Caso estejamos em 2017…

… Mantenho os desejos de 2016, e não se concretizaram, e gostava sinceramente de perceber a lógica de entalar passas na garganta enquanto se pede o impossível, o improvável, ou pelo menos o que se sabe previamente que não depende de nós. Alinho na coisa, até faço questão de usar passas que trago de casa, e não resisto a pensar que, se assim não for, tudo pode ser ainda pior.
Mas depois leio uma notícia de jornal onde se revela que o ultimo minuto de 2016 tem 61 e não 60 segundos, o que significa que o ano começou um nadinha mais tarde do que assinalámos.

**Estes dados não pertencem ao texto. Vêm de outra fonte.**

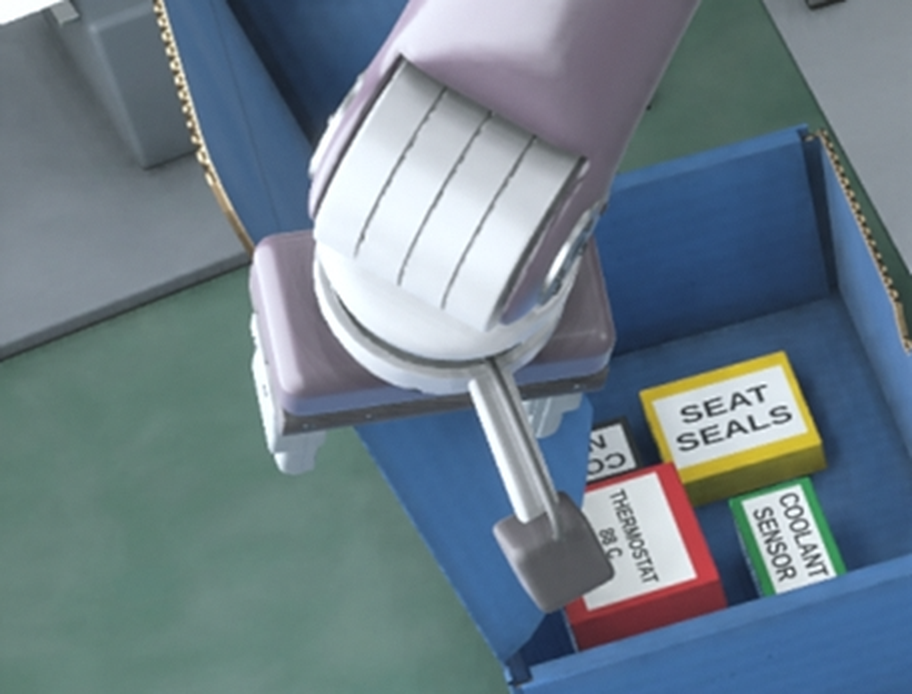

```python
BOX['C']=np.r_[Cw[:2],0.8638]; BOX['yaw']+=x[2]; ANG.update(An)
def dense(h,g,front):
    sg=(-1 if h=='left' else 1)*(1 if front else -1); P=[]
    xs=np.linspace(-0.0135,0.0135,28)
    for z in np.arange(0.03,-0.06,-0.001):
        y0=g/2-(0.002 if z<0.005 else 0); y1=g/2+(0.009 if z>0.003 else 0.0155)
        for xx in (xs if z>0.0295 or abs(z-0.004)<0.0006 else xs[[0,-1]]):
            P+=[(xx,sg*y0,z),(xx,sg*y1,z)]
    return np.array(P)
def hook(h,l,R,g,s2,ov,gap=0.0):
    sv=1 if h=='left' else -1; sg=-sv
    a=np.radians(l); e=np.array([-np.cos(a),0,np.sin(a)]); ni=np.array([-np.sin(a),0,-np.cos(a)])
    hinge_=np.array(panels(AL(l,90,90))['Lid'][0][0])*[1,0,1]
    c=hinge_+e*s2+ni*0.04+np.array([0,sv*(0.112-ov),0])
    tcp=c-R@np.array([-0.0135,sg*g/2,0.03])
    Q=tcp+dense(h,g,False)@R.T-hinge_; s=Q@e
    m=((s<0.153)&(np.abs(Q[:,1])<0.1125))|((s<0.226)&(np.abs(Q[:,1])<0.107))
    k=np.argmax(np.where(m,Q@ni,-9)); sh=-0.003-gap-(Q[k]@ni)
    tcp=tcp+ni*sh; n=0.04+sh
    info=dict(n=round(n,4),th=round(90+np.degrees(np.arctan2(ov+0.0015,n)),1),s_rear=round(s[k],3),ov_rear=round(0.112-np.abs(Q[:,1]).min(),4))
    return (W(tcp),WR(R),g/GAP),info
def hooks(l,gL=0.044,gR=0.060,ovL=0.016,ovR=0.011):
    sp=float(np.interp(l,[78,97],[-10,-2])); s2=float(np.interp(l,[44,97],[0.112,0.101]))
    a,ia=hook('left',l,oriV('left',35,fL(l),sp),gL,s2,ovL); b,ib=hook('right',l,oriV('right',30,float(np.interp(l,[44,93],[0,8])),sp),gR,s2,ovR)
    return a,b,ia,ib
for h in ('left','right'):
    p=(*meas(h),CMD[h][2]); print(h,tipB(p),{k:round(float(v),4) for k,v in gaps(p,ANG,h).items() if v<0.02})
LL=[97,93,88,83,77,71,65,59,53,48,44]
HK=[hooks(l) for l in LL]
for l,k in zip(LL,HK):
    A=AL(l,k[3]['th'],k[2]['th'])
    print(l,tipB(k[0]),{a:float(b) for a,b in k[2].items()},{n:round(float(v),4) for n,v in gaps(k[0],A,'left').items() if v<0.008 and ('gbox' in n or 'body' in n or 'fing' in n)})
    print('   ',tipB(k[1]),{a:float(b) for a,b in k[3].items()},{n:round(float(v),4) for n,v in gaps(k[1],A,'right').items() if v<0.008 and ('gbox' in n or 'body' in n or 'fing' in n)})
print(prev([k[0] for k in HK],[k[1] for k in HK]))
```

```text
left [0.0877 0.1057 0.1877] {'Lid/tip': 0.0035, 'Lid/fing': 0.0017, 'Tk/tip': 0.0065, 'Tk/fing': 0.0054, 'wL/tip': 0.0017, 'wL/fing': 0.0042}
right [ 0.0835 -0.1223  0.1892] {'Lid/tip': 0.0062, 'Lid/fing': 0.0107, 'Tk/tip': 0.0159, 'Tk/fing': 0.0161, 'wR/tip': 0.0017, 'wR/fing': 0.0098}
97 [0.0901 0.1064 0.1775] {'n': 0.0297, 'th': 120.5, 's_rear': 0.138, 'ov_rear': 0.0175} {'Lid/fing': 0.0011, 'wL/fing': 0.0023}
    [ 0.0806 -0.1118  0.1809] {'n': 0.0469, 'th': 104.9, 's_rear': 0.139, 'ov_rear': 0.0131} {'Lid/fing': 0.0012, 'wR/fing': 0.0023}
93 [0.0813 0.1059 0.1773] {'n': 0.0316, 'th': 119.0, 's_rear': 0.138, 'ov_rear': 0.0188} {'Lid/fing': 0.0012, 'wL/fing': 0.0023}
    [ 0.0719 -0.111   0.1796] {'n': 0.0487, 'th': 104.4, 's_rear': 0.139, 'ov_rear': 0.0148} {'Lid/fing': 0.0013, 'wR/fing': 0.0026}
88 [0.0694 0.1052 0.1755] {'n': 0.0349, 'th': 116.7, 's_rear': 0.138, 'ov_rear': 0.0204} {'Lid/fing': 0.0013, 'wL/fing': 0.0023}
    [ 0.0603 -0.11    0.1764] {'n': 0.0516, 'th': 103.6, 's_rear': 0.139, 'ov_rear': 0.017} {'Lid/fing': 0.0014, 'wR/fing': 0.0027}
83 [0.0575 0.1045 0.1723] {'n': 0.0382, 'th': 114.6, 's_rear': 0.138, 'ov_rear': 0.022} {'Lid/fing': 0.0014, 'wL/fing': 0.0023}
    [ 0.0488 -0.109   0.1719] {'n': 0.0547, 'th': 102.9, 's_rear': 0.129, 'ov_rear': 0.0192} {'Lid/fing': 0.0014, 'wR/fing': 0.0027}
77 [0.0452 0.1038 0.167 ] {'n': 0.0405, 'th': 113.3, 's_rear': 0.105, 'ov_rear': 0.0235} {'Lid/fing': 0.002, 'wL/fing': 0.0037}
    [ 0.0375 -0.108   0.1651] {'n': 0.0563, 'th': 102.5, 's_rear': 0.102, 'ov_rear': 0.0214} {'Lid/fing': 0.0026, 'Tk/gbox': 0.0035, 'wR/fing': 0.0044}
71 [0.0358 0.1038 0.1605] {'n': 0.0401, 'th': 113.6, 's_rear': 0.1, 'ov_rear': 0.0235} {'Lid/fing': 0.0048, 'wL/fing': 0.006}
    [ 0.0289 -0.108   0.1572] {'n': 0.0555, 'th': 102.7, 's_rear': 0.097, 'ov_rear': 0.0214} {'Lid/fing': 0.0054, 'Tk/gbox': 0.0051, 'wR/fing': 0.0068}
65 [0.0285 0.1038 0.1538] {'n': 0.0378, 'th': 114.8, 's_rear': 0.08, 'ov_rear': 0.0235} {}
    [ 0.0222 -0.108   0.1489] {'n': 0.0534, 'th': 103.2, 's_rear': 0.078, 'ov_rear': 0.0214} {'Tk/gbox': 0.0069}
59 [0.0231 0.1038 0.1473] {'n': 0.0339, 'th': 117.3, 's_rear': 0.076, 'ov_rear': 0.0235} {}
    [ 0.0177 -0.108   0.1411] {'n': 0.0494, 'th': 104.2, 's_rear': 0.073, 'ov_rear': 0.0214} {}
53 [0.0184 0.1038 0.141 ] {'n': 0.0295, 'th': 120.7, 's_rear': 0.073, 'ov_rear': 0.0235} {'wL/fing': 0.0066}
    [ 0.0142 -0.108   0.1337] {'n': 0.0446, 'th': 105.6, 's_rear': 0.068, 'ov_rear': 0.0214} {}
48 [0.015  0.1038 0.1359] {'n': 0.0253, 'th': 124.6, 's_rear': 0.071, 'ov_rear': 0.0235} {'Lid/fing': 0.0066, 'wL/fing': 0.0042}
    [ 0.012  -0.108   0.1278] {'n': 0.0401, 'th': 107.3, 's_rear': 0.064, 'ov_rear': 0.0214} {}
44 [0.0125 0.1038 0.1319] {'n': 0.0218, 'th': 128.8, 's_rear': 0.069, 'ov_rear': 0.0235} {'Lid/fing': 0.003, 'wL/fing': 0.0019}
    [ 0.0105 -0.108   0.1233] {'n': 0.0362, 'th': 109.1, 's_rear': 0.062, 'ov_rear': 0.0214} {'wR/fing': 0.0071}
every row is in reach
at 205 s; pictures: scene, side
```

Sem querer, regresso à crónica de quinta-feira passada na plataforma Sapo-24.
Foi isto que eu escrevi, oh raios…

“Ao longo dos últimos meses, com as inesperadas mortes que nos apanharam pela frente, com as tragédias (esperadas ou não…) que se abateram um pouco por todo o Mundo, e com surpresas como a eleição de Donald Trump, a ideia mais forte que as redes sociais foram transmitindo - redes quase sempre fracas de ideias fortes… - foi “Xô, vai-te embora 2016, ano aziago, ano mau”. Não há quem não queira 2017 já aí, como se a passagem de um ano para o outro trouxesse mudanças substanciais no correr dos factos. É bom - e faz bem à saúde, de certeza… - acreditar que aquele pequeno salto que damos, à meia-noite de 31 de Dezembro, da cadeira da sala para o chão, pode ser um grande salto, senão para a humanidade, que tem a Lua distante, para as nossas expectativas, que andam tão baixinhas. Não me parece que falhe muito se vos der a má notícia: não muda grande coisa… (Gozo com o tema, mas também salto da cadeira, como as 12 passas e saúdo o novo ano. Secretamente, porém, rio com os factos…)
Na verdade, de entre as incontáveis imperfeições que nos rodeiam, uma das mais risíveis, e que nos põe logo de pé atrás em relação à ideia de tempo e idade, é o calendário que, em teoria, nos rege. Digo em teoria porque, embora o tenhamos adoptado há mais de 500 anos (houve países que só no Século XX se renderam…), ele varia para outros quadros em uso - dos hindus aos chineses, dos iranianos aos budistas - e está recheados de pormenores inventados pela comissão de sábios que o Papa Gregorio XIII nomeou para o produzir. O calendário é uma espécie de rascunho de Excel que só usamos porque, generalizado, acabou por aproximar os povos. E nessa sua premissa, o Papa tinha razão.
O número de acertos, emendas, excepções e delírios que o calendário Gregoriano tem levam-me a pensar que, se fosse tomado à letra sem essas pequenas “rasuras”, no sábado não acabaria 2016 - ou já teria acabado há muito. Por causa deste nosso “mapa” do ano, desapareceram dias na História (5 a 14 de outubro de 1582, dizem os entendidos),  os anos têm de ser divisíveis por 400, foi forçadamente corrigida a medição do ano solar, e até para a Igreja deu-se como adquirida a confusão: a Páscoa nunca mais teve dia certo, ainda que tenha uma regra aplicável…
Usando a ideia batida do copo meio-cheio e do copo meio-vazio, esta imperfeição em que vivemos pode dar algum jeito. Todos queremos que 2016 vá embora, porque foi um ano de muita dor, de muita tristeza, de muita desilusão - mas, por outro lado, talvez já tenha ido, ou talvez não seja inteiramente culpado. Talvez esta nossa contagem de tempo valha tão pouco que não haja balanços para fazer nem perdas e ganhos a considerar.
No sábado, fingiremos que entramos num tempo novo - e se a vontade for muita e de muita gente, vai certamente ajudar a dar um novo impulso ao que temos pela frente. As efémeras alegrias de um Europeu ou de um português na ONU não medem forças com os que partiram e nos farão falta, nem com as tragédias humanitárias que não cessam nem por nada - cada facto vale por si, e para cada um de nós tem o seu valor. Este calendário mal amanhado com que o Mundo se rege tem essa qualidade certamente não calculada: o valor do tempo em que se integra já inclui o caos, o desnorte, a imprevisibilidade - mas também a liberdade de pensarmos que não há coincidências ou tudo não passa da soma de muitas coincidências.
Num caso como noutro, alivia-me pensar que o calendário não manda em tudo. Porque é tão imperfeito quanto nós. E ainda mais aleatório.
Pronto. Vou entrar em 2017 hoje ao fim do dia. Está decidido”.

…E como se não bastasse, ainda nos deram um segundo indesejado e atrasaram um desejado segundo. 2017?